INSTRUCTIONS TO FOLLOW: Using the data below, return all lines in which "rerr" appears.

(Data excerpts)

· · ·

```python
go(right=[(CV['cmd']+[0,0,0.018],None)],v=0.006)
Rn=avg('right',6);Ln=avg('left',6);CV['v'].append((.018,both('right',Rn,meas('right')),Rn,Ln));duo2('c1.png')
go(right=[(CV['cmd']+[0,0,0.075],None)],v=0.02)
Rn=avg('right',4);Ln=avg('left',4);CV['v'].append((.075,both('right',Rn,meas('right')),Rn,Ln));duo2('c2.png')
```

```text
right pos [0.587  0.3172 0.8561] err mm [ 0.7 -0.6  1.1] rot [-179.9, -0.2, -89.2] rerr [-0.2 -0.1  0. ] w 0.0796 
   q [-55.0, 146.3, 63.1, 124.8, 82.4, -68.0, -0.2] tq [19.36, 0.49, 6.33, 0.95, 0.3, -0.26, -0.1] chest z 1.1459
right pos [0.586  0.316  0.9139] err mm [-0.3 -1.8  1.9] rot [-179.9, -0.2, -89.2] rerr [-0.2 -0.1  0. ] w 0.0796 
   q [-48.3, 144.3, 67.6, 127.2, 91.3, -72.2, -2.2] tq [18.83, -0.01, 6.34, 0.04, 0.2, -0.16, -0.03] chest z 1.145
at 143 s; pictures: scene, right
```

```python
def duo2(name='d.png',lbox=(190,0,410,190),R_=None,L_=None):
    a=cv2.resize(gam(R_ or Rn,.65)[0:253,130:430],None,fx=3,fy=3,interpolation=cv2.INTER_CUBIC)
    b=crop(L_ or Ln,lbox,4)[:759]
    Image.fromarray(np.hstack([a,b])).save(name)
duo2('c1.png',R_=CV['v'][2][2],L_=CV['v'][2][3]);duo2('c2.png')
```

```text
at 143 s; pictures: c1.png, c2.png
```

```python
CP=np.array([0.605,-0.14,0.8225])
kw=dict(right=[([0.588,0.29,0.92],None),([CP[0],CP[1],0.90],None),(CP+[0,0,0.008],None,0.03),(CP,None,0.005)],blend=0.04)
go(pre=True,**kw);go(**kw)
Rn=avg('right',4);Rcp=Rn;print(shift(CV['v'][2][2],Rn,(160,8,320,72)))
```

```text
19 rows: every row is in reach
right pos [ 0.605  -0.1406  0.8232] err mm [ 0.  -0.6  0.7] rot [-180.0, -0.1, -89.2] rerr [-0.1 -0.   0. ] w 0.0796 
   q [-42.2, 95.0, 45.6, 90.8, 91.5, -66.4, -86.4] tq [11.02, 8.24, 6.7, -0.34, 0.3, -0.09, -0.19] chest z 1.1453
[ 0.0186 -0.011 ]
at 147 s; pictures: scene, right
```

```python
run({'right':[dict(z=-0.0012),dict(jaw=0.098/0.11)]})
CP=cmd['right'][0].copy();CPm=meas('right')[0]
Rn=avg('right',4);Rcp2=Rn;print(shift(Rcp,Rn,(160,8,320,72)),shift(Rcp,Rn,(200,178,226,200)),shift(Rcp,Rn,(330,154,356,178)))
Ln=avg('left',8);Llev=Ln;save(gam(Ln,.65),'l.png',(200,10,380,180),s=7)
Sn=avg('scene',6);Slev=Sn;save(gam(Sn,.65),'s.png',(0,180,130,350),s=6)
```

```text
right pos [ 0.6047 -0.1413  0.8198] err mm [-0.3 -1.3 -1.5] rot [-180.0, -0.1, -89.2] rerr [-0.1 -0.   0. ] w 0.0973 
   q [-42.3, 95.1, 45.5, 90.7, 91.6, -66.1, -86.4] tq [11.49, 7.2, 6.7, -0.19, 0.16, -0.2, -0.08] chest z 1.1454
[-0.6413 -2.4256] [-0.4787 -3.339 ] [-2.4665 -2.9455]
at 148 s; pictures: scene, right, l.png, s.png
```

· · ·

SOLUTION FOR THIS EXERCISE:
right pos [0.587  0.3172 0.8561] err mm [ 0.7 -0.6  1.1] rot [-179.9, -0.2, -89.2] rerr [-0.2 -0.1  0. ] w 0.0796 
right pos [0.586  0.316  0.9139] err mm [-0.3 -1.8  1.9] rot [-179.9, -0.2, -89.2] rerr [-0.2 -0.1  0. ] w 0.0796 
right pos [ 0.605  -0.1406  0.8232] err mm [ 0.  -0.6  0.7] rot [-180.0, -0.1, -89.2] rerr [-0.1 -0.   0. ] w 0.0796 
right pos [ 0.6047 -0.1413  0.8198] err mm [-0.3 -1.3 -1.5] rot [-180.0, -0.1, -89.2] rerr [-0.1 -0.   0. ] w 0.0973 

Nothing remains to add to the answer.